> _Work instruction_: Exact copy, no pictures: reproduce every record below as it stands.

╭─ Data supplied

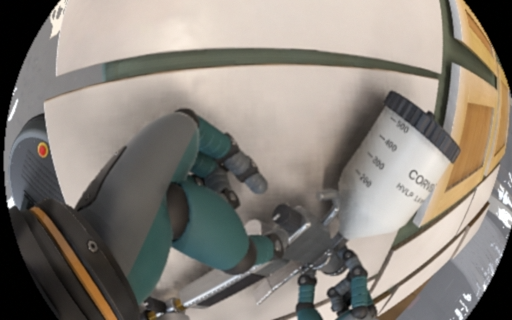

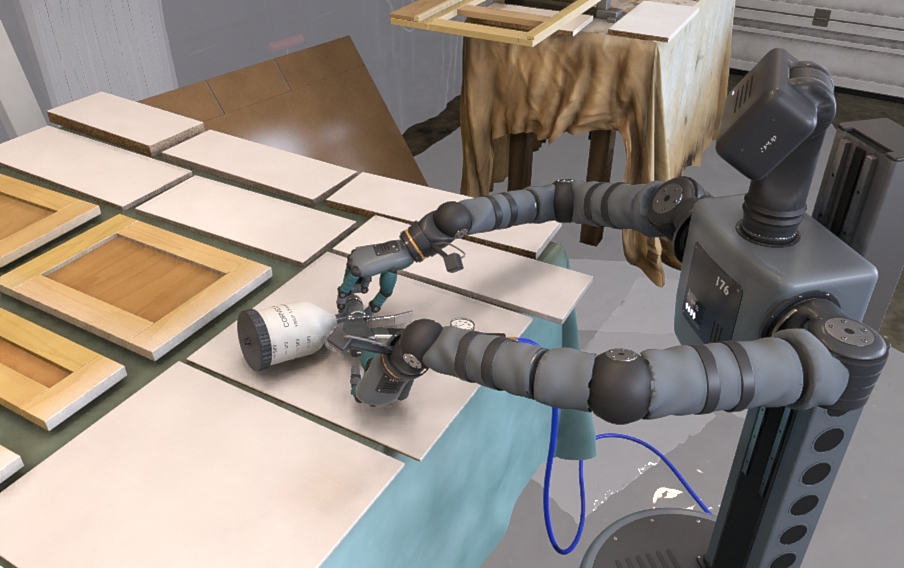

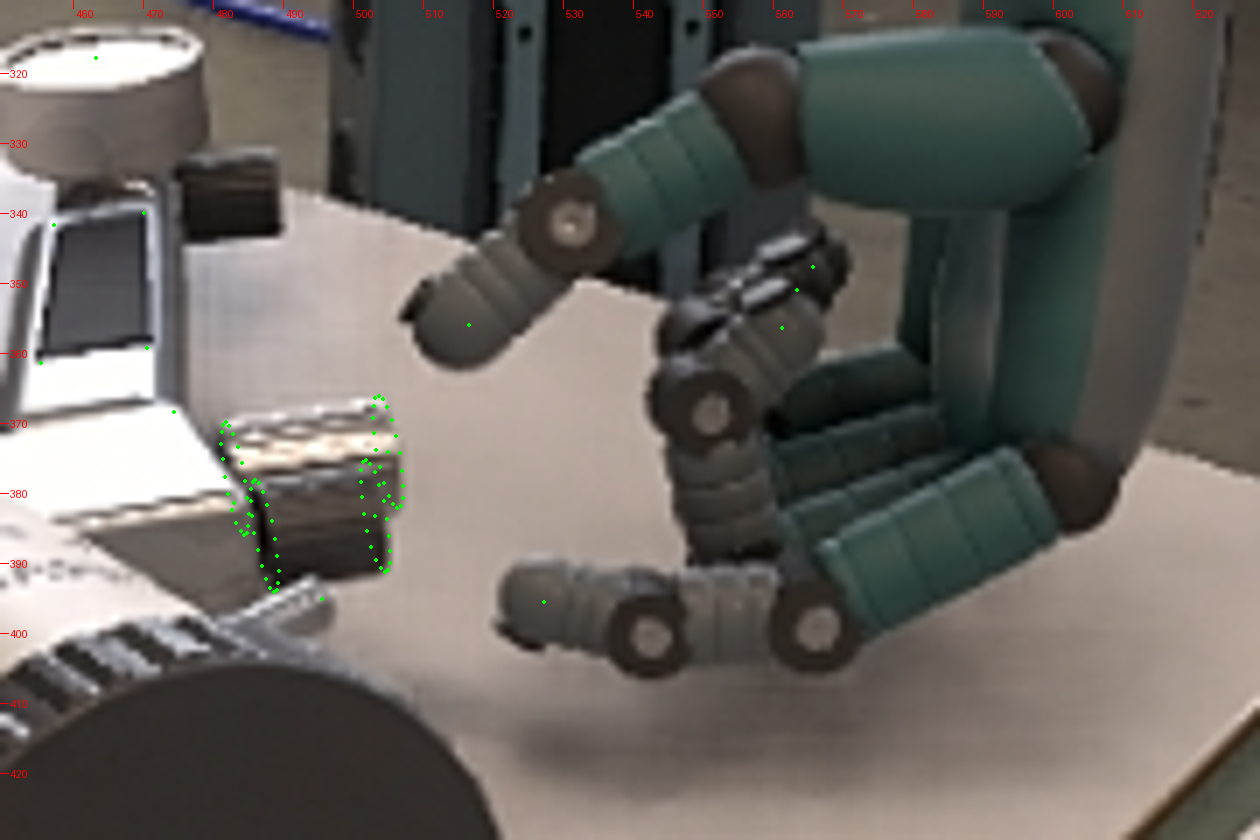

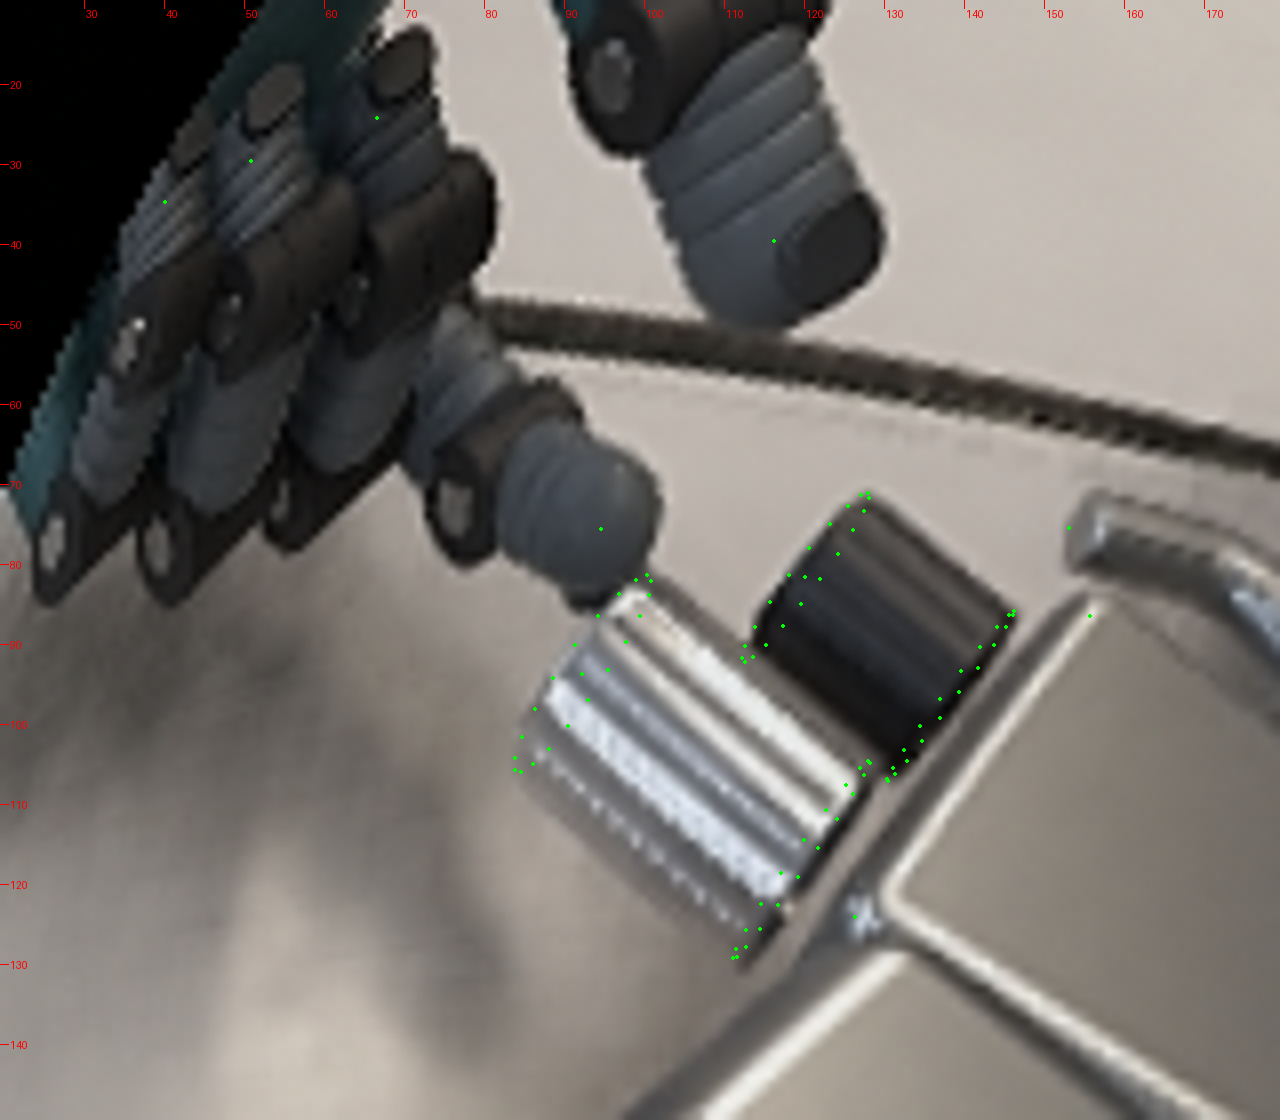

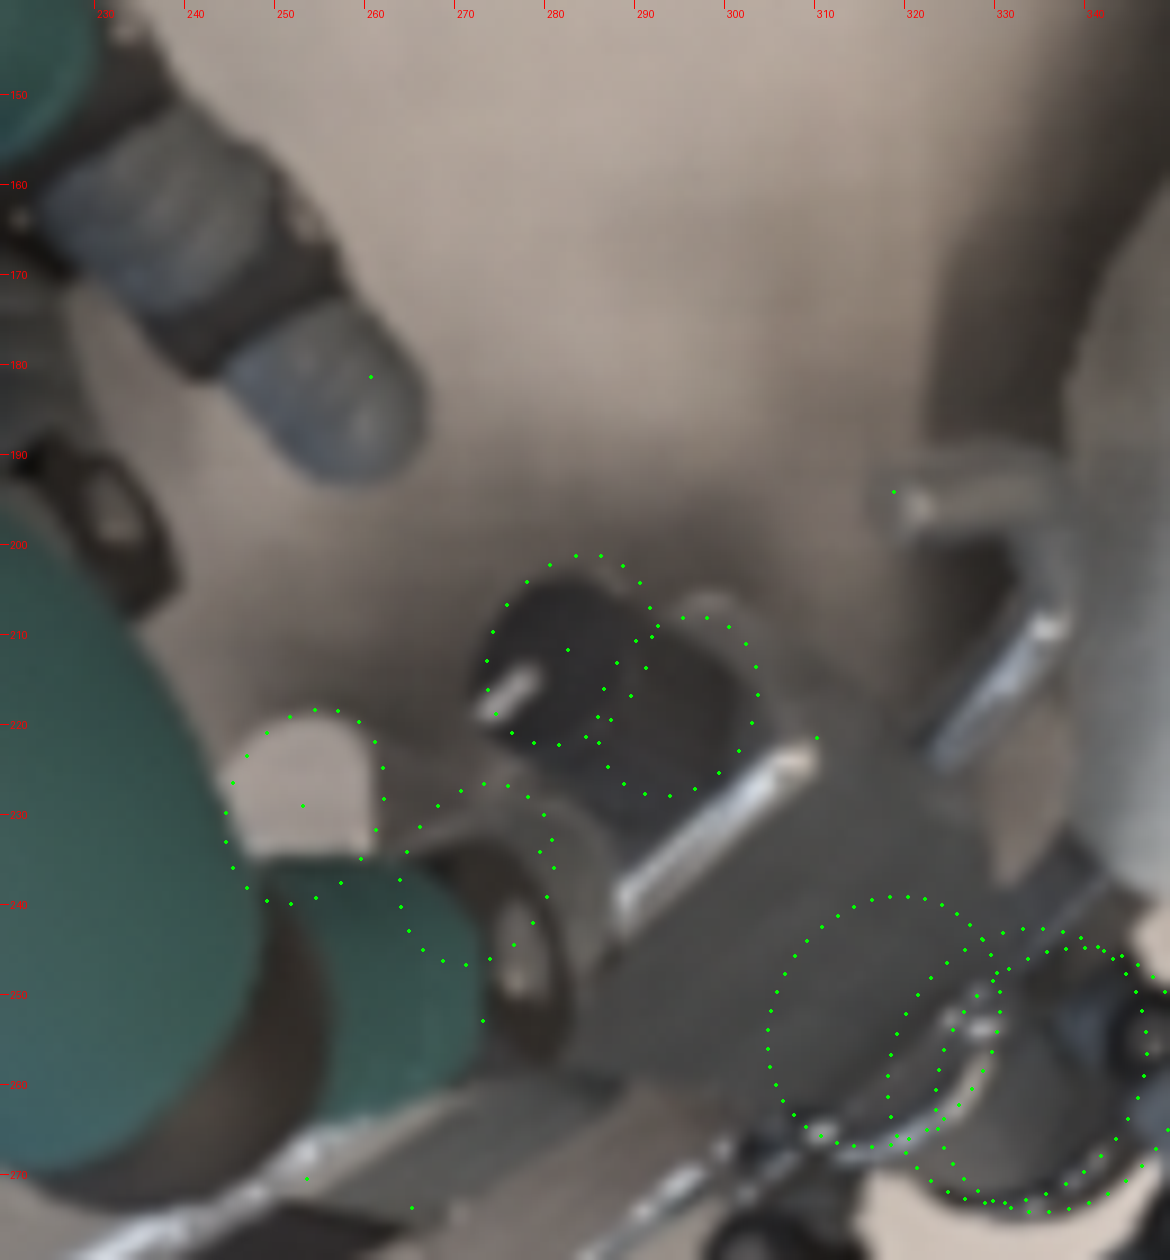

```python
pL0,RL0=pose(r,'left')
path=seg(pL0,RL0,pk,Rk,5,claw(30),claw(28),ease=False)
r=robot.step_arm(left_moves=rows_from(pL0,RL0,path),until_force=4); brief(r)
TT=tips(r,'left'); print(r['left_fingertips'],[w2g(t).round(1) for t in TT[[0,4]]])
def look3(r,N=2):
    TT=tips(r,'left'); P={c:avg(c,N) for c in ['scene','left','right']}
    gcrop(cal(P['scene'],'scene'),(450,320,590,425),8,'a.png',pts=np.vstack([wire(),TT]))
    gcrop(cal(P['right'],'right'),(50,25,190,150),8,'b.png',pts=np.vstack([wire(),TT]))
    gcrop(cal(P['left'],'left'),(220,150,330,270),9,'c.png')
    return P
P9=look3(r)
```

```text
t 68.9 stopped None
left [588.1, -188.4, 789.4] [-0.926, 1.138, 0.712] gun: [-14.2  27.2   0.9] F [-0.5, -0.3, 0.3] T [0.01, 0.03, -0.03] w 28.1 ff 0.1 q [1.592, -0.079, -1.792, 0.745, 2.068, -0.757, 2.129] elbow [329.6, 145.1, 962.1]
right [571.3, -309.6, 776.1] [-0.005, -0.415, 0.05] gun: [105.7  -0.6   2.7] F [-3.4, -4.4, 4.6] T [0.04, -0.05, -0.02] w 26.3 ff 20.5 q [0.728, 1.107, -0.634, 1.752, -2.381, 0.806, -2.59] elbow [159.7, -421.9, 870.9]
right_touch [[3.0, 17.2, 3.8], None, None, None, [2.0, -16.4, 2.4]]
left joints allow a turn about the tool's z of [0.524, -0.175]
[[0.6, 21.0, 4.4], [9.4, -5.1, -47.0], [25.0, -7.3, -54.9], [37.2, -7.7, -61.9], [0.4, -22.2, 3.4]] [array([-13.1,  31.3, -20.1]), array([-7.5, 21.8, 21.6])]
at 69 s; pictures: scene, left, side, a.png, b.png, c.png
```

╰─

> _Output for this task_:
```python
pL0,RL0=pose(r,'left')
path=seg(pL0,RL0,pk,Rk,5,claw(30),claw(28),ease=False)
r=robot.step_arm(left_moves=rows_from(pL0,RL0,path),until_force=4); brief(r)
TT=tips(r,'left'); print(r['left_fingertips'],[w2g(t).round(1) for t in TT[[0,4]]])
def look3(r,N=2):
    TT=tips(r,'left'); P={c:avg(c,N) for c in ['scene','left','right']}
    gcrop(cal(P['scene'],'scene'),(450,320,590,425),8,'a.png',pts=np.vstack([wire(),TT]))
    gcrop(cal(P['right'],'right'),(50,25,190,150),8,'b.png',pts=np.vstack([wire(),TT]))
    gcrop(cal(P['left'],'left'),(220,150,330,270),9,'c.png')
    return P
P9=look3(r)
```

```text
t 68.9 stopped None
left [588.1, -188.4, 789.4] [-0.926, 1.138, 0.712] gun: [-14.2  27.2   0.9] F [-0.5, -0.3, 0.3] T [0.01, 0.03, -0.03] w 28.1 ff 0.1 q [1.592, -0.079, -1.792, 0.745, 2.068, -0.757, 2.129] elbow [329.6, 145.1, 962.1]
right [571.3, -309.6, 776.1] [-0.005, -0.415, 0.05] gun: [105.7  -0.6   2.7] F [-3.4, -4.4, 4.6] T [0.04, -0.05, -0.02] w 26.3 ff 20.5 q [0.728, 1.107, -0.634, 1.752, -2.381, 0.806, -2.59] elbow [159.7, -421.9, 870.9]
right_touch [[3.0, 17.2, 3.8], None, None, None, [2.0, -16.4, 2.4]]
left joints allow a turn about the tool's z of [0.524, -0.175]
[[0.6, 21.0, 4.4], [9.4, -5.1, -47.0], [25.0, -7.3, -54.9], [37.2, -7.7, -61.9], [0.4, -22.2, 3.4]] [array([-13.1,  31.3, -20.1]), array([-7.5, 21.8, 21.6])]
at 69 s; pictures: scene, left, side, a.png, b.png, c.png
```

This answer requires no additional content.